In the many definitions and explorations of ‘landscape’ that I have read, there do seem to be some emerging themes. In particular, ‘landscape’ unlike ‘country’ is based on our experience and expectations as much as what is physically there. In his wonderful book Landscape and Memory, in Simon Schama provides a good starting point when he writes:

‘Landscape is the work of the mind, built from strata of memory as much as from layers of rock. It relates to a geographical entity but its nature and meaning continually shift. ‘

Schama then writes over five hundred pages examining the origin of the term, and the way various elements of landscape have been incorporated into European culture.

Another one I return to again and again comes from poet Joy Harjo, and her statement is based on her experience of the interconnections Native American people have forged with their land.

‘All landscapes have a history.

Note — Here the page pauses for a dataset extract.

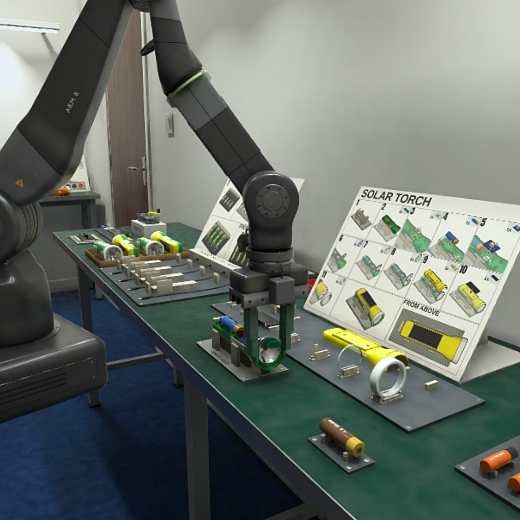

There are distinct voices, languages that belong to particular areas. There are voices inside rocks, shallow washes, shifting skies. And there is motion, subtle, unseen, like breathing. A motion, a sound, that if you allow your own inner workings to stop long enough moves into the place inside you that mirrors a similar landscape; you too can see it, feel it, hear it, know it.

Susan Peter and I have spent many hours talking about the preconceptions we bring individually and collectively to Gooram Gooram Gong. We each bring part of our own past and personal experience, or our histories to the way we see the place and we also bring many questions.

Gooram Gooram Gong is part of Taungurong country so we need to spend some more time with Taungurong people to hear about its history and continuing significance for their point of view.

For me, respecting the Taungurong view of their country raises the unsettling fact of my own pastoral past and the pervasive colonial mythology and language that originally helped to shape my interest in the land. The only way for me to move away from any contradiction this could lead to is to appreciate the deep history of the Taungurong people. This is crucial to my connection with a place that enriches my soul. Simply, not to respect Gooram Gooram Gong’s place in the history of the Taungurong people would diminish me.

As for finding the perfect definition, when I started looking, I thought it would be possible to find it. I now think that to define landscape would be to diminish it and to dismiss the ever-changing complexity that lies at the heart of any place any of us get to know well.